Достоевский предупреждает, что на лицо человеческое могут наступить две идеологии, всходы которых он наблюдал вокруг себя. Это идеология перекройки человечества «по новому штату» – и идеология «золотого мешка», «идея Ротшильда», как она названа в «Подростке». Замечу сразу, что последняя для Достоевского – не просто практическая власть денег, не просто явление социальной жизни или черта нарождающейся в России экономической структуры, а именно идейный принцип, на свой лад обосновывающий волю к власти. Деньги как мистический фетиш, как символ господства над жизнью и честью человеческой (а вовсе не как источник благ, роскоши, наслаждений или деловых инициатив) фигурируют в четырех из пяти больших романов Достоевского и не играют сколько-нибудь заметной роли только в «Бесах», как бы уступая натиску другой мощной идеологической заразы.

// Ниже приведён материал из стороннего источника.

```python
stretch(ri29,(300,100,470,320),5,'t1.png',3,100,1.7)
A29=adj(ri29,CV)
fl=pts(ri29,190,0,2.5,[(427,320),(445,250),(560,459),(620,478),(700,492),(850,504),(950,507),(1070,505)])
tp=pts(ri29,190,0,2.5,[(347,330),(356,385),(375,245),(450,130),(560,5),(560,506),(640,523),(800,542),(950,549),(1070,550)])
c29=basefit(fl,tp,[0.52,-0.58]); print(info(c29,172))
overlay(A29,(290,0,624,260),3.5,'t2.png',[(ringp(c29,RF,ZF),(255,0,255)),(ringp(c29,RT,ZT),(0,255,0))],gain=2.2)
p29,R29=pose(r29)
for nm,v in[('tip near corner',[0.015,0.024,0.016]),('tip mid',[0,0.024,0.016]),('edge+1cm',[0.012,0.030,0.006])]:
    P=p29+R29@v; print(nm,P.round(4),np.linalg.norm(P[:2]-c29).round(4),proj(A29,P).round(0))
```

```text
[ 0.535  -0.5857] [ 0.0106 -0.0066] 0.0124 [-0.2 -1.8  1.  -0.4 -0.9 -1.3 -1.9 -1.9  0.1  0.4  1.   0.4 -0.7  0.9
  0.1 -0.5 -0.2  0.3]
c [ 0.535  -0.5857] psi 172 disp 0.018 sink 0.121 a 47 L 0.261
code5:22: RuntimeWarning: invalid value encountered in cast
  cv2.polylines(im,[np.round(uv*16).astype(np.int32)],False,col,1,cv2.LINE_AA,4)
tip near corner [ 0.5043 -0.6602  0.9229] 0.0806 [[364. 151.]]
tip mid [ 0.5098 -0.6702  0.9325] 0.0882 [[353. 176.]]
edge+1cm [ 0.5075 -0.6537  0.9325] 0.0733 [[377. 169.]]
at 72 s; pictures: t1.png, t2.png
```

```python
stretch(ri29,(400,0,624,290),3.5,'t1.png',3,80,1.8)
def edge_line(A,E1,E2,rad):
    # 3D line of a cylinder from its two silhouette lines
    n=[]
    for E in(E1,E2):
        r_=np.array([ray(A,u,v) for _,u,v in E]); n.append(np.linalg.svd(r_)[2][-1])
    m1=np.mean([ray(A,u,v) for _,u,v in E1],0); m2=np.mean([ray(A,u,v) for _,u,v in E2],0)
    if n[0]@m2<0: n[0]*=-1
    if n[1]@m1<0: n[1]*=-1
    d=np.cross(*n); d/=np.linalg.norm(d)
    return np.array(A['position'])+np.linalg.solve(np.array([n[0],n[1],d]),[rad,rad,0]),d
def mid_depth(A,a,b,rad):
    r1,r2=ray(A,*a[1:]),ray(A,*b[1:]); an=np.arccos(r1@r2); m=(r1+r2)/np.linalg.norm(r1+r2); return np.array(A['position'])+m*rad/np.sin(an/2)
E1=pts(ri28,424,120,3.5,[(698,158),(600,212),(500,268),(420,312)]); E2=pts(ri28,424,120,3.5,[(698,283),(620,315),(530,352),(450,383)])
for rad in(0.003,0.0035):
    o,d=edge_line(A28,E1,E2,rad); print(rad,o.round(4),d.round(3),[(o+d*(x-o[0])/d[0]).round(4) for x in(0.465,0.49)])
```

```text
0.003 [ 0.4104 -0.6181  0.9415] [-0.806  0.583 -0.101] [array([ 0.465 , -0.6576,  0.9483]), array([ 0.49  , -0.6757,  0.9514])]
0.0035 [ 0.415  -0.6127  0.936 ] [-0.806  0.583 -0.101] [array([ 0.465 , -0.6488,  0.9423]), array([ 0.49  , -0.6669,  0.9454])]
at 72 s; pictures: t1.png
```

Скажу тут же, чтобы больше к этому специально не возвращаться: страх Достоевского перед тем, что принято называть развитием товарно-денежных отношений (помните апокалиптического всадника, о котором толкуется в романе «Идиот»: в руке у него весы, все меряется и оценивается, идет на обмен, на продажу, и это значит, что конец близок), – не кажется ли этот страх сейчас преувеличенным? Это была роковая мания русской мысли – от Победоносцева до народников, от петрашевцев до Блока: «отойди от меня, буржуа, отойди от меня, сатана», «век буржуазного богатства, растущего незримо зла» и пр., лучше, дескать, что угодно, чем это. В записных тетрадях Достоевского можно обнаружить даже такое: «купец есть лишь развратный мужик» – явная несправедливость к русскому купечеству в его экономической и культурной перспективе. Впрочем, мысль Достоевского, в поисках противоядия Ротшильдовой идее, никогда не соскальзывала к утопическому отрицанию собственности. От этого предостерег его опыт Мертвого дома, где лишение свободы («А чего не отдашь за свободу?» – восклицает повествователь «Записок из Мертвого дома») и лишение собственности стояли рука об руку как две стороны одной и той же пытки. «Без труда (имеется в виду свободный, не принудительный труд. – И. Р.) – и без законной, нормальной собственности человек не может жить, развращается, обращается в зверя» – слова из тех же «Записок…». Острый практический толк Достоевского (а его «идеализм», как он сам понимал, бывал реальнее «реализма» его оппонентов) вкупе с его метафизическим чутьем подсказывали ему корректирующий противовес развитию промышленности и банка, буржуазному Хрустальному дворцу, виденному на всемирной промышленной выставке в Лондоне и оставившему гнетущее впечатление. Выход этот – земля.